La fuoriuscita di acido nitrico, però, era stata scoperta dall’equipaggio giorni prima dell’incidente quando la nave transitava nelle vicinanze del porto di Hamad, in Qatar. Alla richiesta di scarico le autorità portuali del Qatar hanno negato il permesso per mancanza di attrezzature e manodopera, diniego ottenuto anche dal porto di Hazira, in India, per le stesse ragioni. Dopo appena un giorno dall’arrivo nelle acque dello Sri Lanka, lo scoppio dell’incendio e le fiamme indomabili hanno causato la dispersione nel mare delle sostanze chimiche trasportate con terribili effetti sull’ecosistema marino. A ciò si deve sommare la dispersione di tonnellate di microgranuli di plastica da imballaggio che hanno invaso le spiagge della zona. A seguito dell’incidente molti animali sono stati trovati morti e le autorità hanno vietato la pesca nella zona attigua all’incidente colpendo migliaia di famiglie il cui sostentamento deriva appunto dalla pesca.

Quasi paradossale il tempismo dell’accaduto, avvenuto a pochi giorni dal 5 giugno, giornata mondiale dell’ambiente, e dall’8 giugno, la giornata istituita in difesa degli oceani, che ci ricordano l’importanza di preservare l’ambiente, i nostri oceani e la vita che ospitano.

Trasporto marittimo: tensione tra sviluppo economico e tutela ambientale

La fascia costiera dello Sri Lanka ospita diversi ecosistemi importanti e sensibili come le barriere coralline, i letti di fanerogame, gli estuari, le lagune e le spiagge dove le tartarughe spesso nidificano. La zona tra l’oceano arabico e l’oceano Indiano è anche zona di passaggio e di habitat per mammiferi marini come balene, delfini e squali.

Il Paese però è anche una zona strategica per il commercio marittimo internazionale. Le più importanti rotte marittime, infatti, solcano le acque dell’area. Negli ultimi decenni il trasporto marittimo è aumentato per rispondere alla crescente domanda di beni e insieme a questo anche la capacità di trasporto delle navi. La crescita dei portacontainer però aumenta anche il rischio di incidenti e di incendi a bordo come è avvenuto nel caso della MV X-Press Pearl.

A ciò si somma la problematica legata agli standard che le navi devono rispettare. Lo Stato di bandiera ha il compito di effettuare le ispezioni sulle navi al fine di valutare se gli standard di costruzione, manutenzione e classificazione sono rispettati per poi rilasciare le certificazioni ambientali e di sicurezza. Sempre di più, tuttavia, questa responsabilità viene delegata ad Organismi di classificazione private le quali abbassano i loro standard per stare al passo con la concorrenza e attirare più clienti.

Ancora una volta la questione principale che si pone è la tensione tra sviluppo economico e tutela ambientale che viene sempre meno rispettata per dare spazio ad un trasporto di merci più intensivo e che sempre meno si preoccupa delle ripercussioni ambientali, sociali ed economiche.

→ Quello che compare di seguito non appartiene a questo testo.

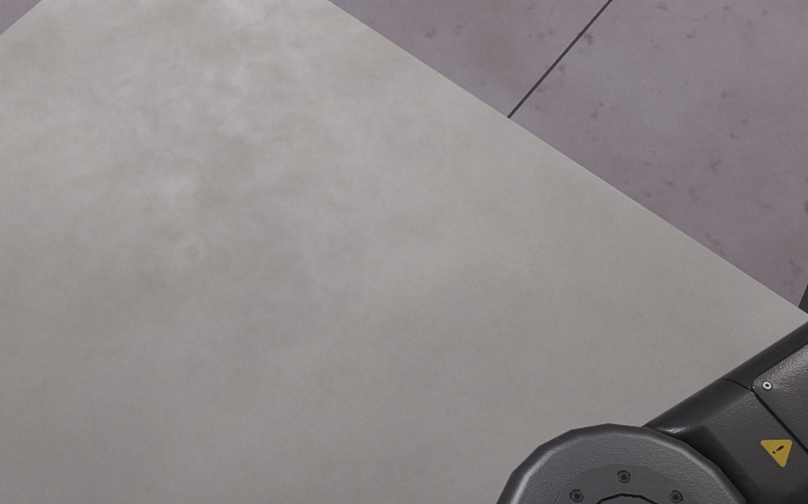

Norme antiquate e meccanismi di risposta inefficienti

L’incidente ci dimostra, inoltre, come le attuali norme internazionali che regolano il traffico marittimo e come le risposte a incidenti come questi – che si verificano sempre più frequentemente – siano ancora inadeguate rispetto l’incremento dei traffici e il crescente gigantismo delle navi.

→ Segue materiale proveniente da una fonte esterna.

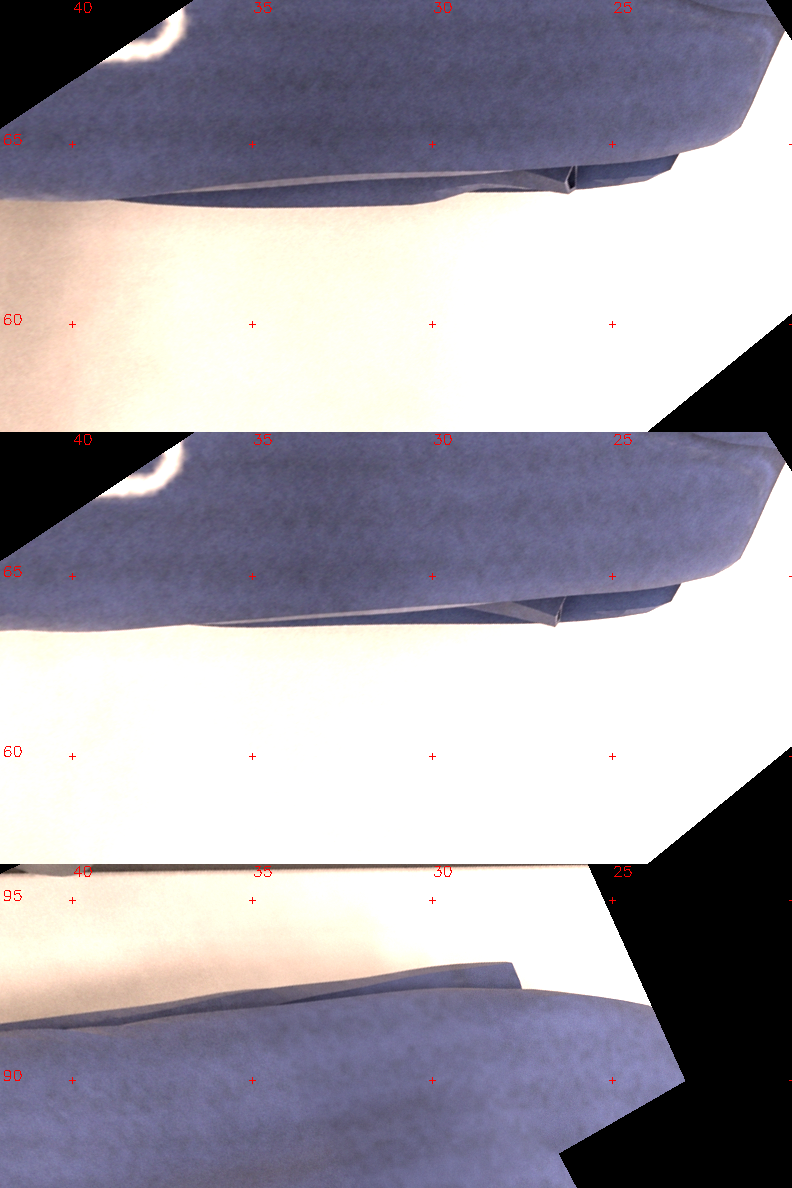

La convenzione internazionale per la salvaguardia della vita umana in mare (SOLAS), per citarne una, tutela la sicurezza della navigazione mercantile ed è stata adottata subito dopo il disastro del Titanic. Nonostante abbia subito numerose modifiche nel corso degli anni, l’ultima risale al 1974 (entrata in vigore nel 1980), risulta obsoleta rispetto alla crescita del trasporto marittimo e delle navi. Nel caso specifico degli incendi, come nel caso della MV X-Press, la causa più probabile, come abbiamo già ricordato, è da ricondursi alla natura del carico di sostanze chimiche e non più ai motori, come spesso accadeva in passato. La sicurezza antincendio sulle navi potrebbe essere migliorata con una migliore formazione per promuovere migliori pratiche nel proteggere e preservare l’integrità del carico.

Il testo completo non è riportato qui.